Q: What are the advantages of ACT compared to other imitation learning methods?

A: Key advantages include:

  • Reduced Compound Errors: Predicting action chunks reduces error accumulation.
  • Improved Success Rates: Performs excellently on fine-grained manipulation tasks.
  • End-to-End Training: No need for handcrafted features.
  • Multi-modal Fusion: Effectively fuses vision and state information.

Q: How to choose the right chunk_size?

A: chunk_size depends on task characteristics:

  • Fast Tasks: chunk_size = 10-30.
  • Medium Tasks: chunk_size = 50-100.
  • Slow Tasks: chunk_size = 100-200.
  • Generally, starting with 50 is recommended.

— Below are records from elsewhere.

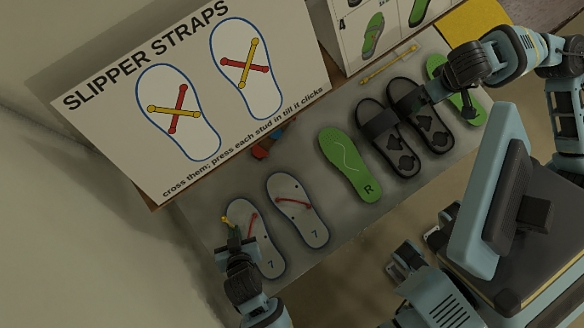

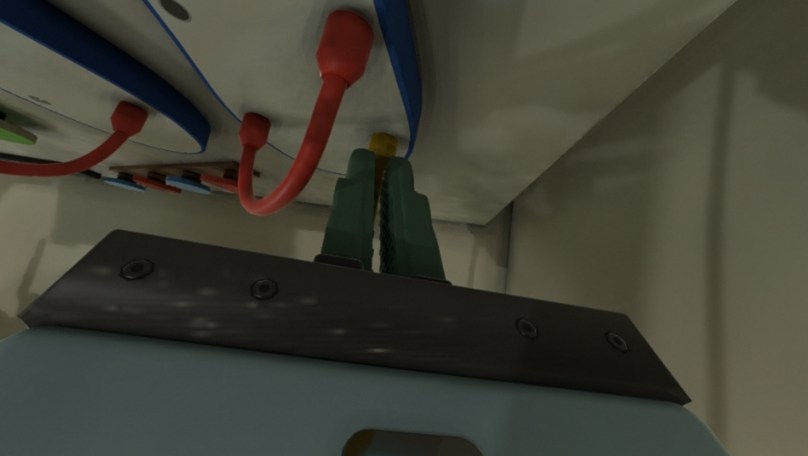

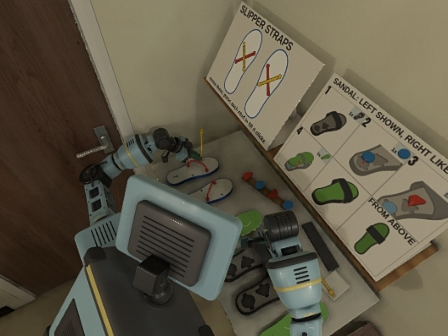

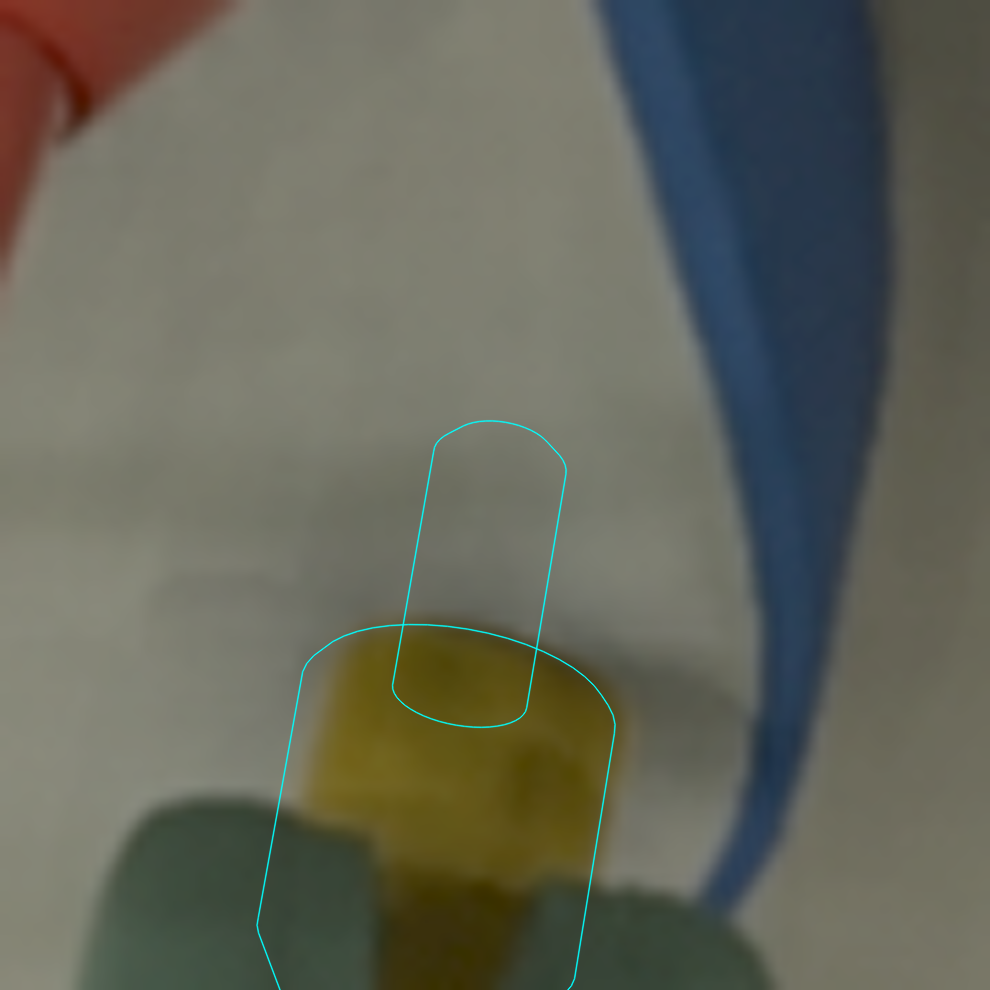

Q: How long does training take?

A: Training time depends on:

  • Dataset Size: 100 episodes take ~4-8 hours (RTX 3070).
  • Model Complexity: Larger models take longer.
  • Hardware Configuration: Better GPUs significantly reduce training time.
  • Convergence Requirement: Typically 50,000-100,000 steps.

Q: How to handle multi-camera data?

A: Suggestions for multi-camera processing:

  • Camera Selection: Choose viewpoints with complementary information.
  • Feature Fusion: Fuse at the feature level.
  • Attention Mechanism: Let the model learn to focus on important viewpoints.
  • Computing Resources: Be aware that more cameras increase computational load.

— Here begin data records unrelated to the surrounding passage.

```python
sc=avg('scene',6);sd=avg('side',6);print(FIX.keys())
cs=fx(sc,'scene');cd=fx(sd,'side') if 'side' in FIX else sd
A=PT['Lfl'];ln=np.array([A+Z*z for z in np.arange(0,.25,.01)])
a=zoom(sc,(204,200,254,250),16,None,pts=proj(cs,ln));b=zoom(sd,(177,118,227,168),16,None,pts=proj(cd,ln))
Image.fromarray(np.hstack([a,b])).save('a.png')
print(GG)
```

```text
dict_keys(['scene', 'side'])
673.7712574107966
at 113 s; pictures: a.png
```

Q: How to improve model generalization?

A: Methods to improve generalization:

  • Data Diversity: Collect data under varying conditions.
  • Data Augmentation: Use image and action augmentation.
  • Regularization: Appropriate weight decay and dropout.
  • Domain Randomization: Use domain randomization in simulations.
  • Multi-task Learning: Jointly train on multiple related tasks.

Change Log

  • 2024-01: Initial version released.
  • 2024-02: Added multi-camera support.
  • 2024-03: Optimized training efficiency and inference speed.
  • 2024-04: Added model compression and deployment optimization.